1.118 – Searching For Something

The only thing standing between you and your goal is the bullshit story you keep telling yourself as to why you can’t achieve it – kushandwisdom.tumblr

Someone posted this today on Facebook and it caught my attention, with good reason. Self reflection is a bitch. A bitch I don’t like but one that is continuously all up in my face.

The other day, I had an allergic reaction to food I should not have eaten. It wasn’t that serious – easily fixed with three shots. It was actually quite embarrassing. No one wants to be THAT person in the middle of the scene. Jesus H. Christ, just give me a pill and Ill be fine…and stop poking me with shit. No, I don’t want to pay far too much money for a two minute ambulance ride. It all seems very silly – people have heart attacks. People have seizures. My throat burned and tightened up and I had trouble breathing. A couple of hours later and I’m doped up, passed out on my couch.

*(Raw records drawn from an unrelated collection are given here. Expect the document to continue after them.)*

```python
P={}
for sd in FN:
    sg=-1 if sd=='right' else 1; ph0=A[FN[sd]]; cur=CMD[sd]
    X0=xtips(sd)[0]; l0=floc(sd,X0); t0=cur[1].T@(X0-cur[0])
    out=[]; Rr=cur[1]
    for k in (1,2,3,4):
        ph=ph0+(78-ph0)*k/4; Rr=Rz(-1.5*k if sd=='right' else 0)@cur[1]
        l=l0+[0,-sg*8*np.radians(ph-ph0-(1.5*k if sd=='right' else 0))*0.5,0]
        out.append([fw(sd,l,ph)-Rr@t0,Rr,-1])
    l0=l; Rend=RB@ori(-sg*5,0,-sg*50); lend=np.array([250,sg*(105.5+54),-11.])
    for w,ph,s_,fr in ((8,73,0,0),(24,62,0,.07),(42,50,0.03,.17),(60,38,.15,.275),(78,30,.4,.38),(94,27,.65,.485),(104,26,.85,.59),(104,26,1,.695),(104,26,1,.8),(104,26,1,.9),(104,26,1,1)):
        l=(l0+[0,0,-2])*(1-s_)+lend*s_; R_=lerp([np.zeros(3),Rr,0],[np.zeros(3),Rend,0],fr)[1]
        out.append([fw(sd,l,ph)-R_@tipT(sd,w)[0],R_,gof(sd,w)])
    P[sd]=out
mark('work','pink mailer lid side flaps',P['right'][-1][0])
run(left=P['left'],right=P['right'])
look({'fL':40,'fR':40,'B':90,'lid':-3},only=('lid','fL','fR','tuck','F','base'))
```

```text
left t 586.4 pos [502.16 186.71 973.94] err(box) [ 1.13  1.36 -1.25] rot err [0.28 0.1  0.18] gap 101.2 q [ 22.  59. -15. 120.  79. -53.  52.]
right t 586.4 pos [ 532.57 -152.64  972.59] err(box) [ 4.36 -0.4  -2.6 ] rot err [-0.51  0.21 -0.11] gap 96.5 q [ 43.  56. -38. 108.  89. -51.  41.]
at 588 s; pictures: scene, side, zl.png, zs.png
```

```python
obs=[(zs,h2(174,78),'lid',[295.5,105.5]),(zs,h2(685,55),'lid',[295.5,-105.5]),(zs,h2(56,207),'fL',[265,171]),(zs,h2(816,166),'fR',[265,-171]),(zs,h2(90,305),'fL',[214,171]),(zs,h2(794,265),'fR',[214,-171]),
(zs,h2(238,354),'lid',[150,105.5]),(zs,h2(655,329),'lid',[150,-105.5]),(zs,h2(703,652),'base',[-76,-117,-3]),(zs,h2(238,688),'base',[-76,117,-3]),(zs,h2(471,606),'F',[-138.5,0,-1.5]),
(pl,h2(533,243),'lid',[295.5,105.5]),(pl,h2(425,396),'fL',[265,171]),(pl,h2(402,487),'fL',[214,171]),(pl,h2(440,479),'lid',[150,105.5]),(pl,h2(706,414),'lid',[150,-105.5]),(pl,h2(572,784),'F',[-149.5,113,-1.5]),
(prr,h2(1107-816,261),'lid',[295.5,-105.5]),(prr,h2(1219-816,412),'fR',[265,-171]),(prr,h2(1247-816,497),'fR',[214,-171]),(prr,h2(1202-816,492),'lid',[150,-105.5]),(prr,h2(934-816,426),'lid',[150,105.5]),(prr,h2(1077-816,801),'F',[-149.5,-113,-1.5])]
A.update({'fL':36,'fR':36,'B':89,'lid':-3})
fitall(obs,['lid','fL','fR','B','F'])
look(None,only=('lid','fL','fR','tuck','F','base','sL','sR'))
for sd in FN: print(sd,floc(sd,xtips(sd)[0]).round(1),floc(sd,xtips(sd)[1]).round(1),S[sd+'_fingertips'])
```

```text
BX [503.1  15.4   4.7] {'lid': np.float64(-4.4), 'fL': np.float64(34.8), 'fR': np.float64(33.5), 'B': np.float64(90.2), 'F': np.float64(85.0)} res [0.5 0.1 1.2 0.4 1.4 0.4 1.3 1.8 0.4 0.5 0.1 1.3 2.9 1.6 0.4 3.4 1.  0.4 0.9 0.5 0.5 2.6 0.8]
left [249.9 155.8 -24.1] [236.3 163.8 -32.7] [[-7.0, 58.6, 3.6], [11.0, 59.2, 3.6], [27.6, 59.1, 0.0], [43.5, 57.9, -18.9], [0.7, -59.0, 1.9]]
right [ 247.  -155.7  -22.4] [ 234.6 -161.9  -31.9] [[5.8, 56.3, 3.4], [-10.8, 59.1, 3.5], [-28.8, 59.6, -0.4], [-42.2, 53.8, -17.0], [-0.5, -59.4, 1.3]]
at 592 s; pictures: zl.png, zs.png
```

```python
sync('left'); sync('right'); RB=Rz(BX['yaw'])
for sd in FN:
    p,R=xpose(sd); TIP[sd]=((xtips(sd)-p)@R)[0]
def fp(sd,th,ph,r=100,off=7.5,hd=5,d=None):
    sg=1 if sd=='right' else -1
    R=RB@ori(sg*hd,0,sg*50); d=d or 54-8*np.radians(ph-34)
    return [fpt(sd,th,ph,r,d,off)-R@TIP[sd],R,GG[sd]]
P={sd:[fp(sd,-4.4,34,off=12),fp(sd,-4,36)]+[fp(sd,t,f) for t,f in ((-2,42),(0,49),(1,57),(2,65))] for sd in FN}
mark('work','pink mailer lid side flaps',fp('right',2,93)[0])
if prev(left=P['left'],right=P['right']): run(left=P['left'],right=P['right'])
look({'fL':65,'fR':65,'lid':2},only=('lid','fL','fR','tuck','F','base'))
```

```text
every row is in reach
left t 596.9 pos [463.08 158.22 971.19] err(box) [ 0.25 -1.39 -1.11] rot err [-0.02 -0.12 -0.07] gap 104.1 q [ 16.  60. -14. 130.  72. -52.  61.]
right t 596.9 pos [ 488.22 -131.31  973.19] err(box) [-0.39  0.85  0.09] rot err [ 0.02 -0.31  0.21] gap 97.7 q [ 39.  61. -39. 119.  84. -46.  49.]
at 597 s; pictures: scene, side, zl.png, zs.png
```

All I could think about was my son. I’m not supposed to go out like this. I’m not suppose to stop breathing because of a piece of fruit. My son is at daycare and expects my ass to be there, bright and vibrant at 5:30. But the fact of the matter is…if something did happen to me…something triggered by bad footing, eating the wrong thing…a life changing moment unforeseen by anyone…life will go on. With or without me.

I can tell myself that I have all the time in the world to get my shit together. To reach my goals. To pull my head out of my ass and face the demon that is my self deprecating low self-esteem…but I don’t. I might only have today. I might only have this hour. I might only have this minute.

Will I teach my son…will my legacy be that I was a quitter? That his light wasn’t bright enough to push me through the dark hours? Fuck that noise.

I don’t know what I’m doing. I don’t know what my career is supposed to be. I don’t know if I’m ever supposed to be an accomplished writer. I don’t know if I’m supposed to ever be in love again. I don’t know why I’ve beat the odds as many times as I have. I don’t know why I let my fears get the best of me.

I may never know that magic of love with another adult. I may never get beyond working at the level I’m at. I may never be on a bookshelf. Those are all maybes. But what is certain is that I’m going to die someday. SOME DAY. But I’m breathing today. I have a voice today. I have feelings today. I have thoughts today. I have love for this life in my heart today. I can teach my son something today.

I’m not dead yet. So I need to stop acting like it.

I laid in that ER room and scrolled through my phone, searching for someone to come and get me. “Do you have a ride,” the nurse asked a million times. And I was ashamed. Because I didn’t. Because if something had happened to me…who the hell would they call? Who would answer the phone? Yeah, I’ve got friends. Yeah, I’ve got family. But who would…who could drop it all for me? Staring at my phone…scrolling aimlessly…that was hard. Realizing I havent made that deep of an impression…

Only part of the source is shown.